Millard Fillmore (1800-1874) was de dertiende president van de Verenigde Staten en nam het over na de vroegtijdige dood van Zachary Taylor. Hij steunde het compromis van 1850, inclusief de controversiële Fugitive Slave Act en slaagde niet in zijn poging om in 1856 president te worden. Hieronder volgen 10 belangrijke en interessante feiten over hem en zijn tijd als president.
De ouders van Millard Fillmore gaven hem een basisopleiding voordat ze hem op jonge leeftijd leerden bij een lakenmaker. Door zijn eigen vastberadenheid bleef hij zichzelf opleiden en schreef zich uiteindelijk op negentienjarige leeftijd in voor de New Hope Academy.
Tussen 1819 en 1823 gaf Fillmore les op school als een manier om zichzelf te onderhouden terwijl hij rechten studeerde. Hij werd in 1823 toegelaten tot de balie van New York.
Op de New Hope Academy vond Fillmore een geestverwant in Abigail Powers. Hoewel ze zijn leraar was, was ze slechts twee jaar ouder dan hij. Ze hielden allebei van leren. Ze trouwden echter pas drie jaar nadat Fillmore bij de bar was gekomen. Ze kregen later twee kinderen: Millard Powers en Mary Abigail.
Zes jaar na het passeren van de balie in New York werd Fillmore gekozen in de New York State Assembly. Hij werd al snel gekozen in het Congres en diende tien jaar als vertegenwoordiger voor New York. In 1848 kreeg hij de functie van controleur van New York. Hij diende in deze hoedanigheid totdat hij werd voorgedragen als vice-presidentskandidaat onder Zachary Taylor.
President Taylor stierf iets meer dan een jaar nadat hij in functie was en Fillmore volgde de rol van president op. Zijn steun gedurende het volgende jaar van het compromis van 1850 betekende dat hij niet werd hernoemd om in 1852 te gaan lopen.

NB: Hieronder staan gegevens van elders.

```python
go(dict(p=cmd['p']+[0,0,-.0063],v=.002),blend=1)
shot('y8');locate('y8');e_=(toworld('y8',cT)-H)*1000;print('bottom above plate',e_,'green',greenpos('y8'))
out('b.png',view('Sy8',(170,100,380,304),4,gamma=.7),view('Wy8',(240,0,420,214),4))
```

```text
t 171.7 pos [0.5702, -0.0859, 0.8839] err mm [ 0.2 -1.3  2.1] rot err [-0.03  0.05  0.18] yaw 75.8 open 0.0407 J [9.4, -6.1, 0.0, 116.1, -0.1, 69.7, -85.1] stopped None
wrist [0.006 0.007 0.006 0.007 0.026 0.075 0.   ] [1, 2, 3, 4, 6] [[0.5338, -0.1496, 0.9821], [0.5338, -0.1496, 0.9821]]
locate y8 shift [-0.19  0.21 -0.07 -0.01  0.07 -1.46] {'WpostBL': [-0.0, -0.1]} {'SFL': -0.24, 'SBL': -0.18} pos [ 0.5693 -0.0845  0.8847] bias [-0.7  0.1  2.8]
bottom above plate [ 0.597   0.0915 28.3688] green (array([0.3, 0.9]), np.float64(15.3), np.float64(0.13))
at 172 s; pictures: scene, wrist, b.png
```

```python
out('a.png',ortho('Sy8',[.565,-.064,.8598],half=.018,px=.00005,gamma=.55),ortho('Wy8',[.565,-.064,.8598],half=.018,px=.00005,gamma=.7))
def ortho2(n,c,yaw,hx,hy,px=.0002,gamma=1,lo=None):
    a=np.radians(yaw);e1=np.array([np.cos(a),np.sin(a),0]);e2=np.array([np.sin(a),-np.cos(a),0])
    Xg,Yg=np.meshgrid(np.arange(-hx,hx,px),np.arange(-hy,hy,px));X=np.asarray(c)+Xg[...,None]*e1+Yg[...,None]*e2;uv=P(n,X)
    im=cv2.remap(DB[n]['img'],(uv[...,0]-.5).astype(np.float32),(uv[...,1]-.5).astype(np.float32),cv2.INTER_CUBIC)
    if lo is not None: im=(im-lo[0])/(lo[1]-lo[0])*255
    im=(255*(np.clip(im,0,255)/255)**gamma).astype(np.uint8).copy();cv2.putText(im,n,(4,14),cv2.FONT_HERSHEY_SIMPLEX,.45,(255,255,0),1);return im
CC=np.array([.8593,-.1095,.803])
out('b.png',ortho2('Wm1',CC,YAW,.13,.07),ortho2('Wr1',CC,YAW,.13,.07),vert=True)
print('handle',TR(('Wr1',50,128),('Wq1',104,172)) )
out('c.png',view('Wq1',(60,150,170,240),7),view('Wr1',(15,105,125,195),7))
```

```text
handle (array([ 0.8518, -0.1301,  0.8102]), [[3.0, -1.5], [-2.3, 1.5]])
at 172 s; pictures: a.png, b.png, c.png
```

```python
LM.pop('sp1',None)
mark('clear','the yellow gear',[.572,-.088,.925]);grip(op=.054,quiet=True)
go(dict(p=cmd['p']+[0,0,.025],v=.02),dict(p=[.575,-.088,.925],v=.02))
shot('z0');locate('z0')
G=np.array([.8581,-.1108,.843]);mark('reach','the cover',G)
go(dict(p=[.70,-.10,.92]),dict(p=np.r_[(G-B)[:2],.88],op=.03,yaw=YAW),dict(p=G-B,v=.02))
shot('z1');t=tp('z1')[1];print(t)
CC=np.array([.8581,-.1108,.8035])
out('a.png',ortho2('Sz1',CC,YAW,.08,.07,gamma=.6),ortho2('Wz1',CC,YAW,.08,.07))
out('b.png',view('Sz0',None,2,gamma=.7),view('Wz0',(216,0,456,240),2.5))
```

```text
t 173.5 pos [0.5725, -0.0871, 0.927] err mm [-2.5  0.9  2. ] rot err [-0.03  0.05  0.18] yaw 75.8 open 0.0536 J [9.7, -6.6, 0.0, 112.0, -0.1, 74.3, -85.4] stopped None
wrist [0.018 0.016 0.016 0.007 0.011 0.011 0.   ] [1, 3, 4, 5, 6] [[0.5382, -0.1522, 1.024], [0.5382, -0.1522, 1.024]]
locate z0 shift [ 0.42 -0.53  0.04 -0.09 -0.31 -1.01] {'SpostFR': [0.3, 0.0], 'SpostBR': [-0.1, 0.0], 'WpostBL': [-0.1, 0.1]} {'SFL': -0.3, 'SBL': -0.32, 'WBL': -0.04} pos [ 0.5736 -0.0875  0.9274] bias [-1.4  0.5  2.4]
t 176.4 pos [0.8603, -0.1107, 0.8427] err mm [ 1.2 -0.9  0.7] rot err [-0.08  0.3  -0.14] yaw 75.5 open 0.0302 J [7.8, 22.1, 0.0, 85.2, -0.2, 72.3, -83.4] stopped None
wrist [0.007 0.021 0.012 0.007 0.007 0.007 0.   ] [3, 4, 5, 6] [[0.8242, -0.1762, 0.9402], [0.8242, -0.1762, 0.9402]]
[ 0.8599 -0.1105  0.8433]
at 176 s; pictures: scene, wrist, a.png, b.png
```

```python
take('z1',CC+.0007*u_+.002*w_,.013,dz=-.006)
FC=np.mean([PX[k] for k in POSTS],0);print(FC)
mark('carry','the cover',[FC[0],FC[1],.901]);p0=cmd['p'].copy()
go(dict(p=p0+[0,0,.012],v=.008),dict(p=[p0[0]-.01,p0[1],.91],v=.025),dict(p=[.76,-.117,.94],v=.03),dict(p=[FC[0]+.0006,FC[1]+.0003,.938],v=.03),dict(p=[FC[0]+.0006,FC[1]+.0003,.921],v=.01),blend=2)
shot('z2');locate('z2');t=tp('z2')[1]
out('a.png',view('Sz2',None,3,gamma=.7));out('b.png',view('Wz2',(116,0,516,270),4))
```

Fillmore dacht dat de Compromis van 1850 geïntroduceerd door Henry Clay was een belangrijk stuk wetgeving dat de vakbond zou behoeden voor verschillen in secties. Dit volgde echter niet het beleid van de overleden president Taylor. De kabinetsleden van Taylor namen ontslag uit protest en Fillmore kon vervolgens zijn kabinet vullen met meer gematigde leden.
Het meest verfoeilijke deel van het compromis van 1850 voor veel voorstanders van antislavernij als de Fugitive Slave Act. Dit vereiste dat de regering moest helpen om voortvluchtige slaven terug te geven aan hun eigenaren. Fillmore steunde de wet, ook al was hij persoonlijk tegen slavernij. Dit veroorzaakte veel kritiek en waarschijnlijk de nominatie van 1852.
In 1854 gingen de VS en Japan akkoord met de Verdrag van Kanagawa die tot stand is gekomen door de inspanningen van Commodore Matthew Perry. Dit opende twee Japanse havens om handel te drijven en stemde ermee in Amerikaanse schepen te helpen die voor de Japanse kust vergaan. Door het verdrag konden de schepen ook voorzieningen kopen in Japan.
De Know-Nothing Party was een anti-immigranten, antikatholieke partij. Ze nomineerden Fillmore om in 1856 president te worden. Bij de verkiezingen won Fillmore alleen de kiesmannen van de staat Maryland. Hij behaalde 22 procent van de stemmen en werd verslagen door James Buchanan.
Na 1856 keerde Fillmore niet meer terug op het nationale toneel. In plaats daarvan bracht hij de rest van zijn leven door in openbare aangelegenheden in Buffalo, New York. Hij was actief in gemeenschapsprojecten zoals de bouw van de eerste middelbare school van de stad en een ziekenhuis. Hij steunde de Unie, maar er werd nog steeds op hem neergekeken voor zijn steun aan de Fugitive Slave Act toen President Lincoln is vermoord in 1865.